The Disruptive Technological Change model describes the circumstances under which established companies are completely pushed out of the market by new technologies. The failure of such companies is accompanied by a focus on core customers who are initially unable to recognise any benefit from the new technology. The companies do not take up the disruptive technologies. It is new companies that take up these technologies and use them to create new markets. In this way, established companies are pushed out of their markets in the medium to long term (cf. Schreiner, p. 33, 2005).
Products based on disruptive technologies are usually much better adapted to their environment. This is because they are cheaper, simpler, smaller and usually more convenient to use. In the long term, they have the potential to displace existing, established product systems. Nevertheless, these radical innovations have a high degree of uncertainty (cf. Schreiner, p. 25, 2005). New business models bring with them greater dynamics and complexities, forcing companies to adapt. Traditional organisations are Tayloristic and exist on the basis of stable framework conditions.

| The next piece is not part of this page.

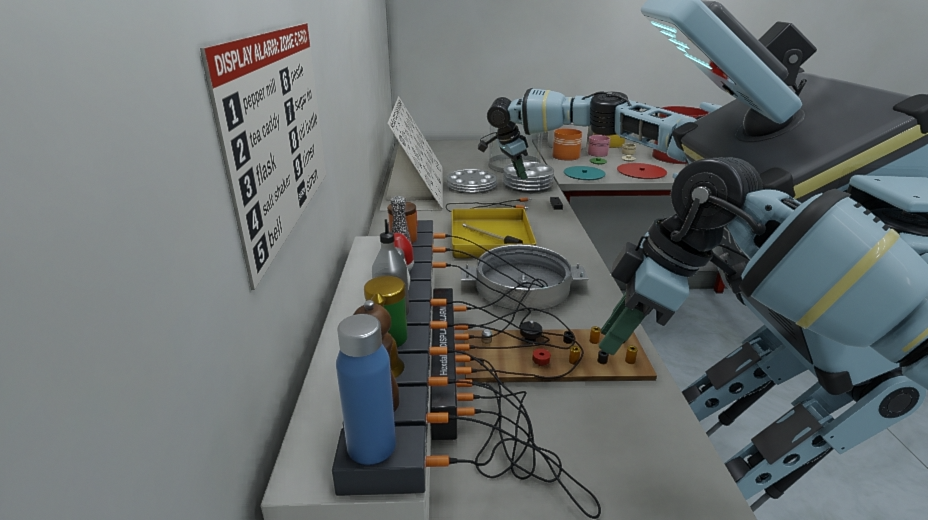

Taylor’s model, Taylorism, which is ideally understood as a machine model, takes little account of human needs. Charly Chaplin’s Modern Times tells the story (see Charly Chaplin Factory Work). Taylor is regarded as a pioneer of management theory and developed the Scientific Management Model, which provided for the rationalisation of vertical integration through time and motion studies for the optimisation of processes, tools and machines, as well as individual performance targets with corresponding remuneration. Even this rigid structure of Taylor’s makes it clear at the present time that this type of organisation is facing an eruptive reorganisation. Taylorism was to be replaced by the human relations approach. However, the basic features of Taylorism are still fully in place and human relations only seemed to become possible later, or now around 100 years after its emergence. Well-known representatives of human relations were McGregor, Maslow and Herzberg. Mayo was also one of them, whose example I would like to present in order to understand the significance of the human relations approach as a counterpart to Taylorism. This is about independent motivation theories, about how employees can be motivated.

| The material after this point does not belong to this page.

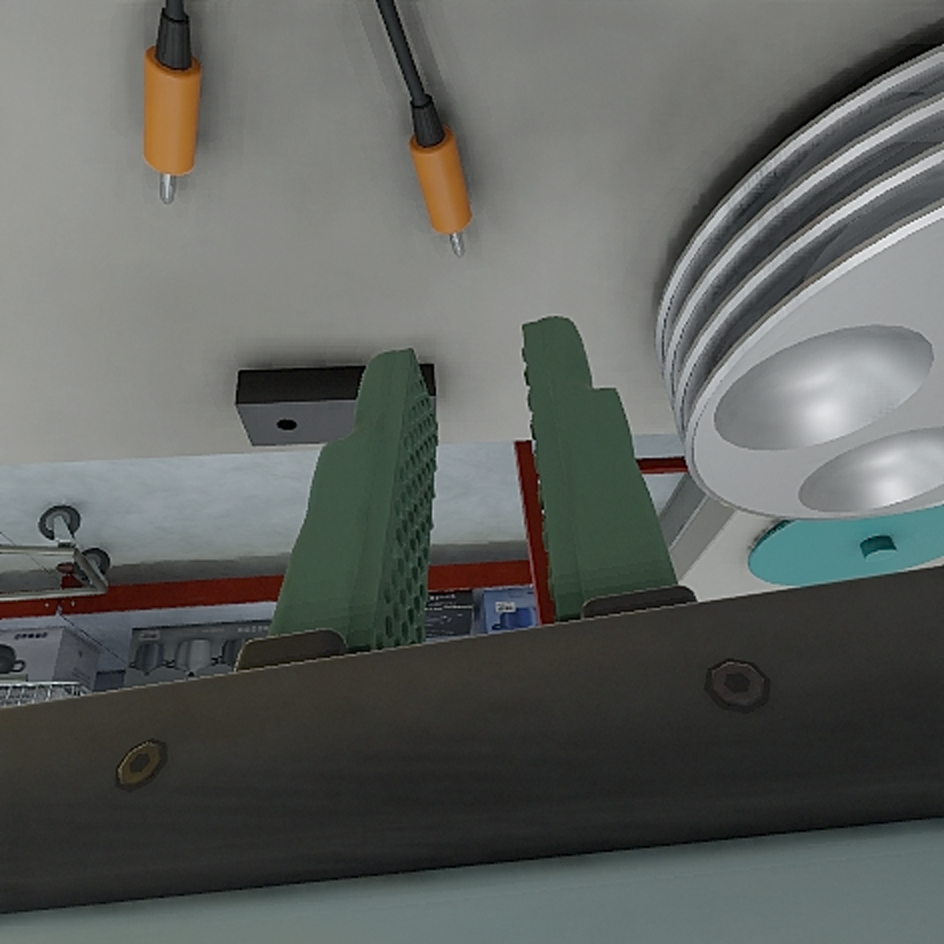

The pioneer Elton Mayo carried out Hawthorne experiments in the 1920s. The aim was to prove a connection between external working conditions, such as lighting in the workplace, and the labour productivity of working people. The Hawthorne effect refers to experiments and studies in socio-psychological fields. Such studies can unintentionally trigger positive effects. The connection could not be proven. Nevertheless, productivity increased with consistently adverse conditions. After much puzzling, Mayo was able to find out that the mere fact that employees were allowed to participate in the experiment was enough to motivate them to work. This was because the experiment showed attention and appreciation, which was honoured by a more productive way of working. Perhaps the philosopher Byung Chul Han’s description of ‘violence and freedom as the two cornerstones of power’ (cf. Han, 2022, p. 15) is also helpful here. In other words, a continuum that shows the range within which people can or cannot be motivated. No power is formed in actions under coercion (cf. Han, 2022, p. 18).
A system that only recognises violence as a means of power is poor in differentiation and only capable of lower productivity (cf. Han, 2022, p. 19). if you want to motivate employees, then do not restrict them, because then they will become really productive. Because power is most powerful, most stable, where it creates a feeling of freedom, where it does not require force (cf. Han, 2022, p.57). The groundwork for theories of this kind has already been laid by several authors over the past hundreds of years. First and foremost Herbert Spencer with his fundamental work on sociology.

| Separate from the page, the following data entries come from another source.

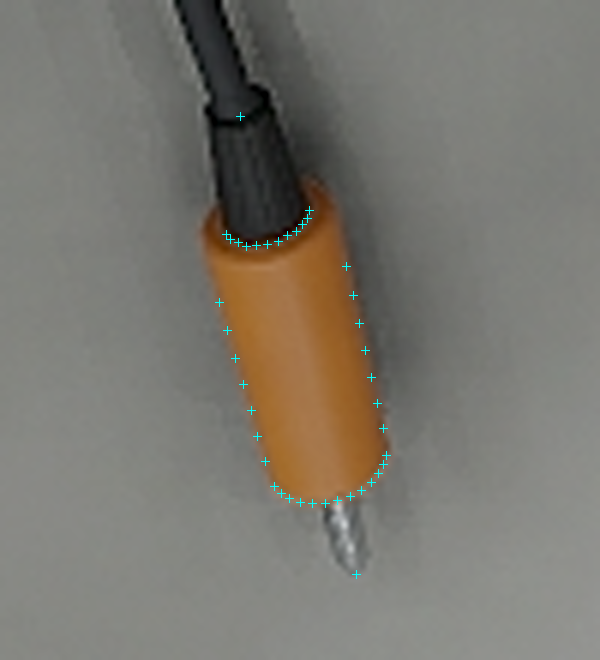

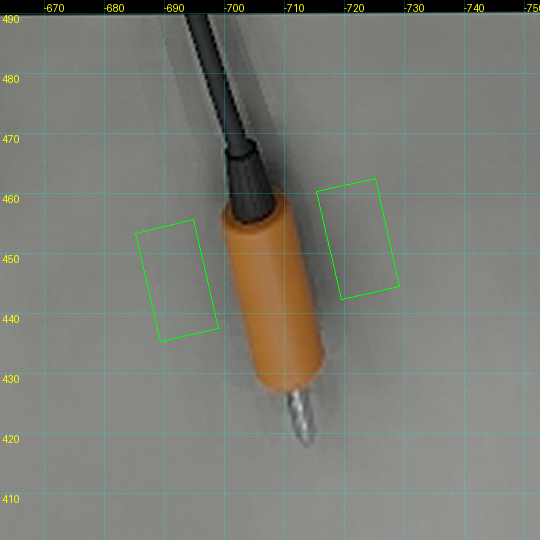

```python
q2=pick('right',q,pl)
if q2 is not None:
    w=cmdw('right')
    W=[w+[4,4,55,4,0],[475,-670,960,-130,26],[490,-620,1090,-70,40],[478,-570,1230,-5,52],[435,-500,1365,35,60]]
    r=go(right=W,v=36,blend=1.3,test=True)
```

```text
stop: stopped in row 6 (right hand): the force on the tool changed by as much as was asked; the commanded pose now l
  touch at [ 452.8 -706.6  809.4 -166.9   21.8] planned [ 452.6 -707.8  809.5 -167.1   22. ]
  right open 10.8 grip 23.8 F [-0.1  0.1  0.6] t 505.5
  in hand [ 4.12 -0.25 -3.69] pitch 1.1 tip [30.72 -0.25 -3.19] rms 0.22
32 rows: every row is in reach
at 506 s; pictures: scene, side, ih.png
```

This also proves that an organisation that is suppressed has the effect of releasing a strong will for freedom. We should therefore not be surprised when people behave irrationally. The urge for freedom is greater than reason. The dispositive of sexuality, contrary to what religion gives us to understand, does not express itself as a law of prohibition, but as a mechanism of incentive and propagation. Power leads to more lust (cf. Han, 2022, p. 47). The drive of pleasure and displeasure goes hand in hand with the development of the human instinct. Religion obviously suppresses lust for life. Whether this is good or bad – in the long term – is not for me to judge. Because there are reasons for all phenomena in this world.
And my presentation is certainly not intended to be a call for behavioural recommendations. Desire develops lust for life, wherever it comes from, the deprivation of freedom suppresses this desire.
It is therefore only understandable that organisational development is crying out for changes that enable workers to develop their potential. Some people remember the first demonstrations in the 1960s/70s, others may still see images from that time of people on strike in front of factory gates, a sun on a red background with the number 35 for the 35-hour week. It was about the humanisation of work. There was no talk of disruption here, but there were slight eruptions.
In order to make future organisations more adaptable, the outdated but common term of neurosis or reluctance works against adaptation, further means are needed in addition to the usual efforts to increase efficiency and productivity. To this day, profit maximisation targets still persist in companies. However, for more than 15 years now, corporate goals have been viewed in a very differentiated way. It is simply no longer enough to say ‘next year we want to increase turnover by 15% and double profits’.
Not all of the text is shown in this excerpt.